Appellant also seems to argue that her defamation claim is not subject to the immunity statutes because it was alleged in the context of the federal civil rights statute pursuant to 42 United States Code section 1983. Appellant recognizes that the civil rights cause of action was summarily adjudicated against her, but argues that if we conclude that motion was improperly granted, then it will spring back into the operative complaint. We have concluded that the summary adjudication was proper, so we need not and do not address this claim.
Appellant claims the court abused its discretion by granting judgment on the pleadings without giving her the opportunity to amend. The court noted that in her opposition to the motion, appellant failed to show how she could amend the cause of action to avoid the immunity bar, “notwithstanding that this action has been pending for many, many years” and trial was less than two months from the date of the hearing. Nor could the court envision how appellant could amend. For that reason, it denied leave to amend.
This was not an abuse of discretion. Appellant had the burden of demonstrating the manner in which she could amend the complaint to state a cause of action for defamation which would not be subject to the immunity under section 821.6. (See Ross v. Creel Printing & Publishing Co. (2002) 100 Cal.App.4th 736, 748.) At no point in the trial court or on appeal has appellant suggested how she could do so.

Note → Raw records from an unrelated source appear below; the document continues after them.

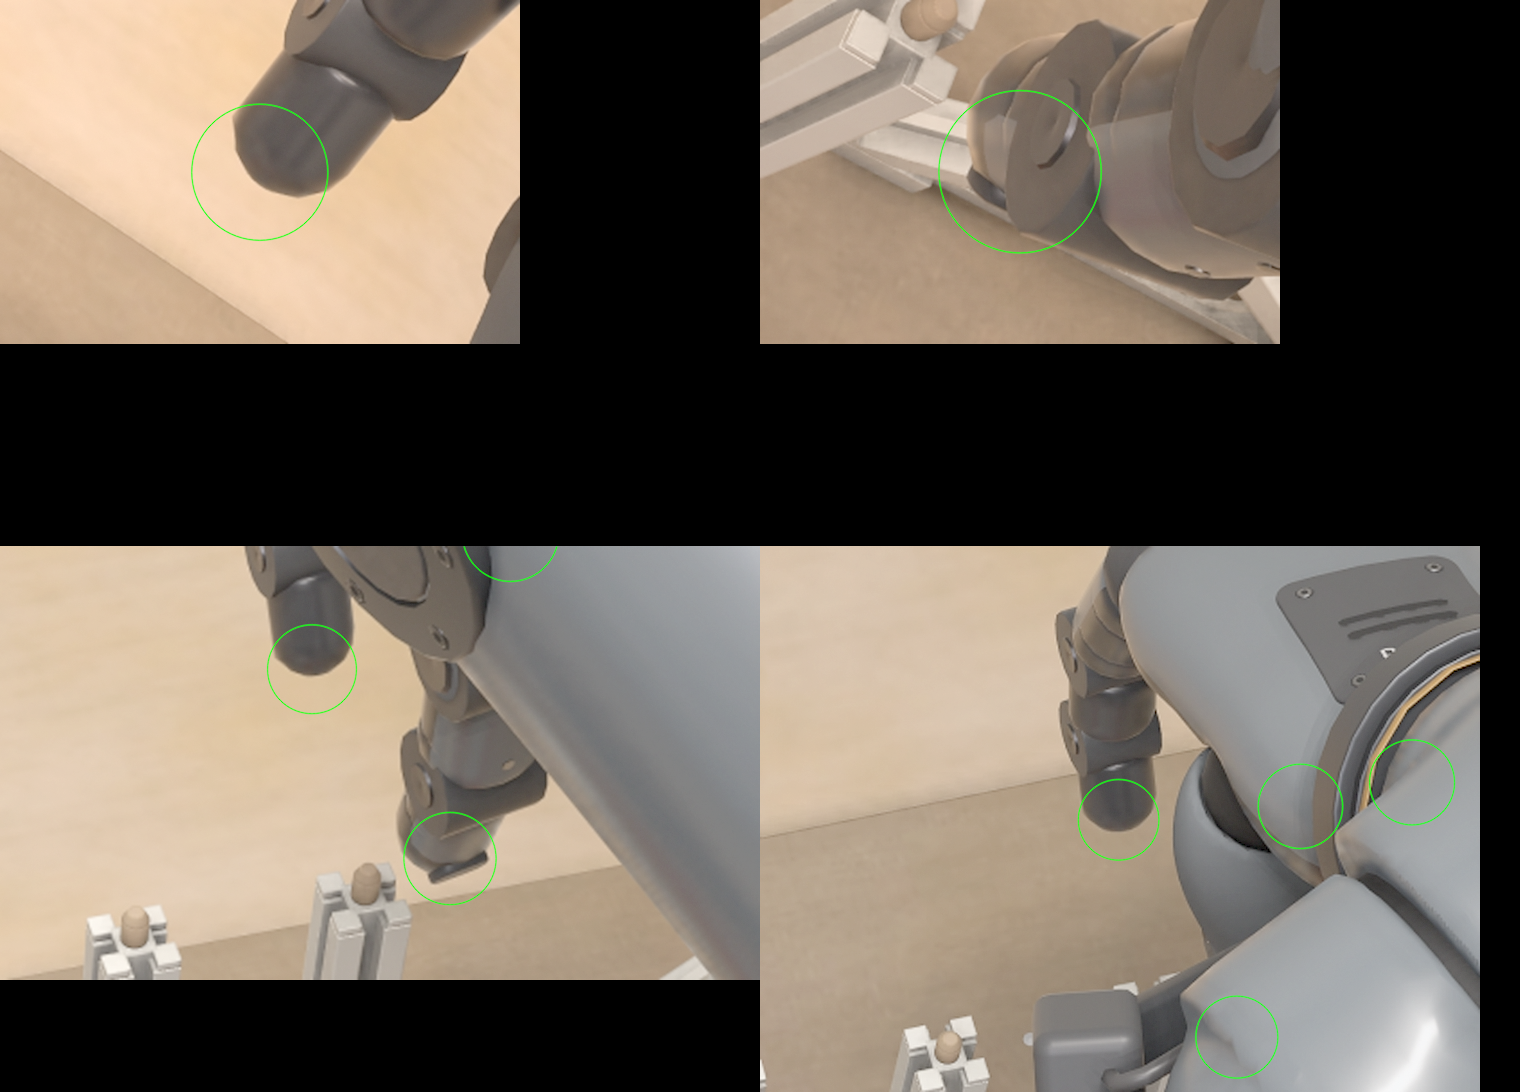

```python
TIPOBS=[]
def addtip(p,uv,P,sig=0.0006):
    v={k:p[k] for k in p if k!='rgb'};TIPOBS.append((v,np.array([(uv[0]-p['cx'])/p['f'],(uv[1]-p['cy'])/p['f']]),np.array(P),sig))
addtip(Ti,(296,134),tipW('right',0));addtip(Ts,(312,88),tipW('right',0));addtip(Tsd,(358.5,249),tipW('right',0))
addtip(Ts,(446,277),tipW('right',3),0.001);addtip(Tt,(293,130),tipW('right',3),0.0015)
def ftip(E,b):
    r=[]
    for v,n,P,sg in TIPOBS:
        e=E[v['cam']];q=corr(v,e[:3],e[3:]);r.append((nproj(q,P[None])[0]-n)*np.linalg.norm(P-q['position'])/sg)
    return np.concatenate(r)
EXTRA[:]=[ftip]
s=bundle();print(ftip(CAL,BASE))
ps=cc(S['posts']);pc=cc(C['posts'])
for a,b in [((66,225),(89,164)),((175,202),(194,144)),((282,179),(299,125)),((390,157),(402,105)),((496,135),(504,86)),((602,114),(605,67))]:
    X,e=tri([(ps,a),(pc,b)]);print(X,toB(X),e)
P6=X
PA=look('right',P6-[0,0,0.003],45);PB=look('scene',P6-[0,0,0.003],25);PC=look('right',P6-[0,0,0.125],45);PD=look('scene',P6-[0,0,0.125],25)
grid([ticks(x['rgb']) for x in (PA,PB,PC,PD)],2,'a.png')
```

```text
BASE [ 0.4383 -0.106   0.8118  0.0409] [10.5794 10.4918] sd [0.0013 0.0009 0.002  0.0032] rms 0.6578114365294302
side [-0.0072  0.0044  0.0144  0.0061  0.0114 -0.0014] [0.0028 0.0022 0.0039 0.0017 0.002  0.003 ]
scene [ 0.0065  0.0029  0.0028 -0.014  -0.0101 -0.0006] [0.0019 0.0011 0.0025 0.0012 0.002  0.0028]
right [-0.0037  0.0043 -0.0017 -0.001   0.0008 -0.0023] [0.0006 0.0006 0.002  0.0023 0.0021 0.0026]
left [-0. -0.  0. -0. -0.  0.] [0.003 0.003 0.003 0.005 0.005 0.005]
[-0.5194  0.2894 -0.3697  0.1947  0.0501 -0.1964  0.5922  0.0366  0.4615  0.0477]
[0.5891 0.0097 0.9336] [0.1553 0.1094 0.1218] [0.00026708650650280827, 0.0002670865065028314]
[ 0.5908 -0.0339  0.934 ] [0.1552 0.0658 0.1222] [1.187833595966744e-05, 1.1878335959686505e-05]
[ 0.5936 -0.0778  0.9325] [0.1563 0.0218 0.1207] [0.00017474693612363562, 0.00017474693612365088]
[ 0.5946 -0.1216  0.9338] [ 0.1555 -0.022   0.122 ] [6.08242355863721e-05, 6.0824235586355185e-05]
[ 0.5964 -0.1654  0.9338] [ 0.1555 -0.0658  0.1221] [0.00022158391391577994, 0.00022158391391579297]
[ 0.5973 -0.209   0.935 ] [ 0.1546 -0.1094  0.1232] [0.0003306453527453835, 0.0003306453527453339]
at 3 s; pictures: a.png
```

We also find no support in the record for appellant’s claim that the issue of section 821.6 immunity had been decided in her favor in an earlier motion in this action. And as the trial court observed, even if the issue had been raised and rejected in an earlier demurrer, it was still properly before the court. A motion for judgment on the pleadings may be made at any time either prior to or at the trial itself, “even when a general demurrer has been previously overruled. The interests of all parties are advanced by avoiding a trial and reversal for defect in pleadings. The objecting party is acting properly in raising the point at his first opportunity, by general demurrer. If the demurrer is erroneously overruled, he is acting properly in raising the point again, at his next opportunity.” (Ion Equipment Corp. v. Nelson (1980) 110 Cal.App.3d 868, 877.)
DISPOSITION
The judgment is affirmed. Appellant to recover costs.
We concur: MANELLA, J., SUZUKAWA, J.